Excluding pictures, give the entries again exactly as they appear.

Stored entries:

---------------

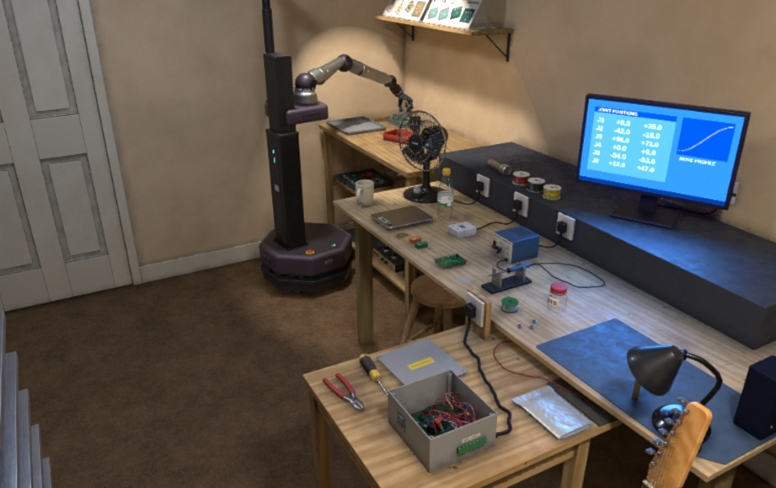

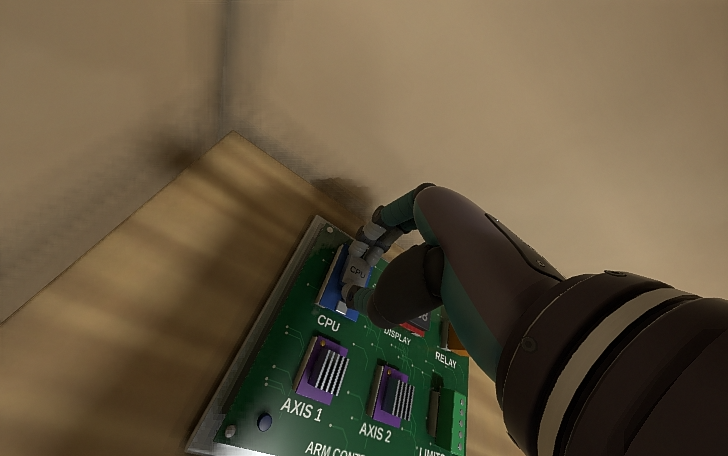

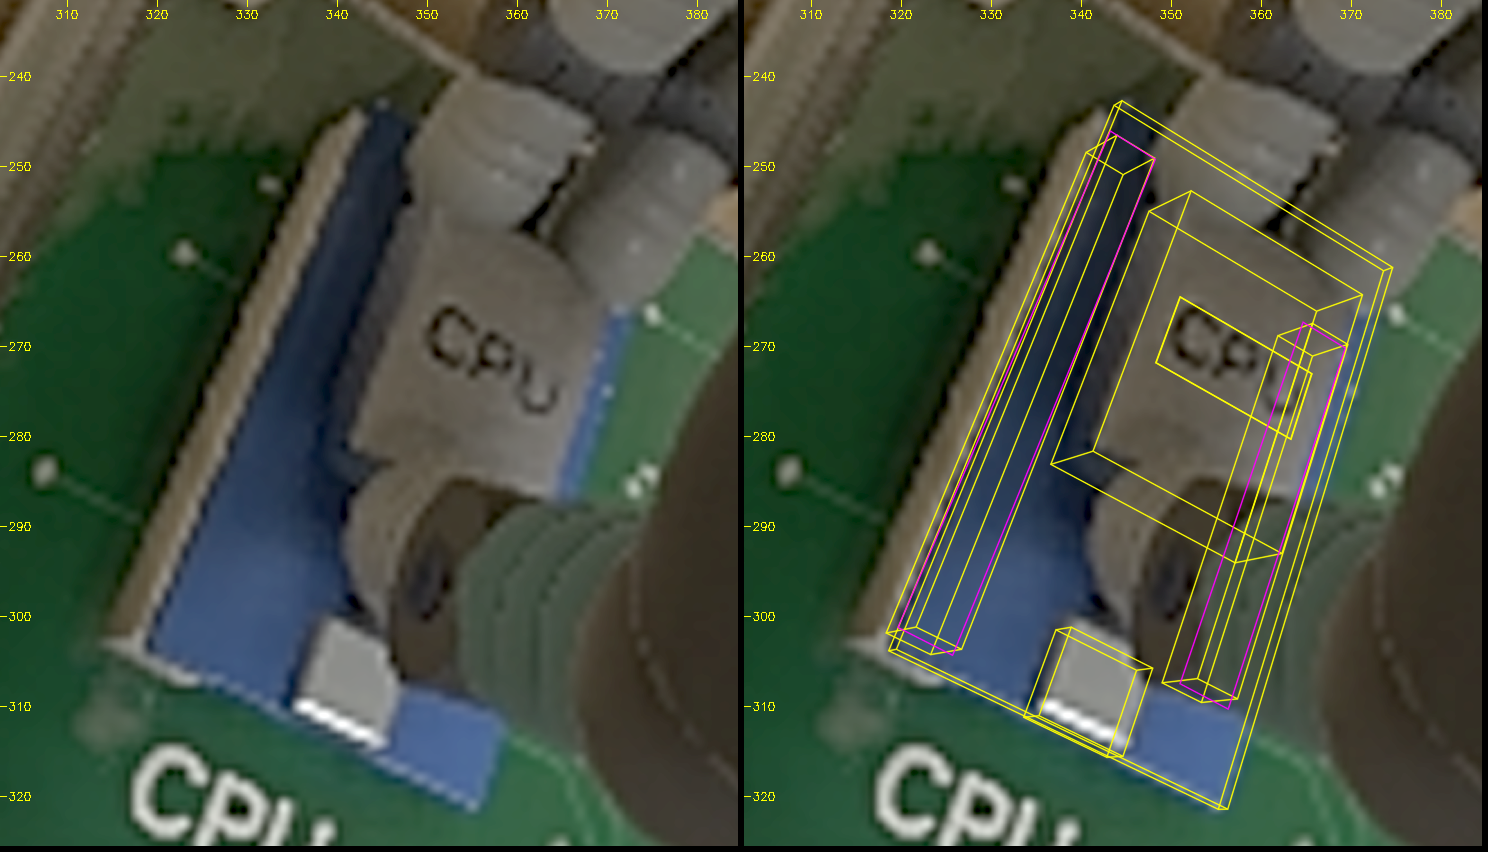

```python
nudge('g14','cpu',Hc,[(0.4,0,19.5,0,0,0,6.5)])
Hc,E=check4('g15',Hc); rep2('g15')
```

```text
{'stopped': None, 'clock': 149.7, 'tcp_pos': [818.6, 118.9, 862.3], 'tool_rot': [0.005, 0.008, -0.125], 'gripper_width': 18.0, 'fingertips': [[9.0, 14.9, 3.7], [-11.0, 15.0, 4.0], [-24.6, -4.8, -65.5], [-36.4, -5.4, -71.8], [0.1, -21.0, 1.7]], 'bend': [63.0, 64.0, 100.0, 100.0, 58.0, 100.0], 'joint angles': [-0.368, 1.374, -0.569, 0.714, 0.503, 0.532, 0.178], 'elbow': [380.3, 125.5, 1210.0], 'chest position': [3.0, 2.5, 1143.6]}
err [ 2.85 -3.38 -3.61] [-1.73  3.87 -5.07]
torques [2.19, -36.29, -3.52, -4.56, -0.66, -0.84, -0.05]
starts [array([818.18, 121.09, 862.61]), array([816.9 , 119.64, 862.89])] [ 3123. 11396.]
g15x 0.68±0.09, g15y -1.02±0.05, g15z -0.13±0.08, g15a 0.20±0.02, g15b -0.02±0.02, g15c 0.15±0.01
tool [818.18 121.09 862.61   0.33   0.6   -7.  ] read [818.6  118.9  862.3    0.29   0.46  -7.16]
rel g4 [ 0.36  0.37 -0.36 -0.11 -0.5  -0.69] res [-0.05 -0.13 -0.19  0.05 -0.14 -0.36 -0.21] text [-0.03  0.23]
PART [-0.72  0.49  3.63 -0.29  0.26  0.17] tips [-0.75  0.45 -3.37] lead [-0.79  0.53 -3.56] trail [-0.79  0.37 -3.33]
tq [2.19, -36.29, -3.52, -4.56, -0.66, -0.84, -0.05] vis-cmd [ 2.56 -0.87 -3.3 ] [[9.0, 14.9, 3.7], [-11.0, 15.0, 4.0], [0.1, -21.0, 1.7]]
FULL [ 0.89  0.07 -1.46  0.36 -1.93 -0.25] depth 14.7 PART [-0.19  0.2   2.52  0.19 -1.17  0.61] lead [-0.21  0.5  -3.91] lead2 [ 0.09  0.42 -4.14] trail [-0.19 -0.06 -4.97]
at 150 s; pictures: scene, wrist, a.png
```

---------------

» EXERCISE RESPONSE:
```python
nudge('g14','cpu',Hc,[(0.4,0,19.5,0,0,0,6.5)])
Hc,E=check4('g15',Hc); rep2('g15')
```

```text
{'stopped': None, 'clock': 149.7, 'tcp_pos': [818.6, 118.9, 862.3], 'tool_rot': [0.005, 0.008, -0.125], 'gripper_width': 18.0, 'fingertips': [[9.0, 14.9, 3.7], [-11.0, 15.0, 4.0], [-24.6, -4.8, -65.5], [-36.4, -5.4, -71.8], [0.1, -21.0, 1.7]], 'bend': [63.0, 64.0, 100.0, 100.0, 58.0, 100.0], 'joint angles': [-0.368, 1.374, -0.569, 0.714, 0.503, 0.532, 0.178], 'elbow': [380.3, 125.5, 1210.0], 'chest position': [3.0, 2.5, 1143.6]}
err [ 2.85 -3.38 -3.61] [-1.73  3.87 -5.07]
torques [2.19, -36.29, -3.52, -4.56, -0.66, -0.84, -0.05]
starts [array([818.18, 121.09, 862.61]), array([816.9 , 119.64, 862.89])] [ 3123. 11396.]
g15x 0.68±0.09, g15y -1.02±0.05, g15z -0.13±0.08, g15a 0.20±0.02, g15b -0.02±0.02, g15c 0.15±0.01
tool [818.18 121.09 862.61   0.33   0.6   -7.  ] read [818.6  118.9  862.3    0.29   0.46  -7.16]
rel g4 [ 0.36  0.37 -0.36 -0.11 -0.5  -0.69] res [-0.05 -0.13 -0.19  0.05 -0.14 -0.36 -0.21] text [-0.03  0.23]
PART [-0.72  0.49  3.63 -0.29  0.26  0.17] tips [-0.75  0.45 -3.37] lead [-0.79  0.53 -3.56] trail [-0.79  0.37 -3.33]
tq [2.19, -36.29, -3.52, -4.56, -0.66, -0.84, -0.05] vis-cmd [ 2.56 -0.87 -3.3 ] [[9.0, 14.9, 3.7], [-11.0, 15.0, 4.0], [0.1, -21.0, 1.7]]
FULL [ 0.89  0.07 -1.46  0.36 -1.93 -0.25] depth 14.7 PART [-0.19  0.2   2.52  0.19 -1.17  0.61] lead [-0.21  0.5  -3.91] lead2 [ 0.09  0.42 -4.14] trail [-0.19 -0.06 -4.97]
at 150 s; pictures: scene, wrist, a.png
```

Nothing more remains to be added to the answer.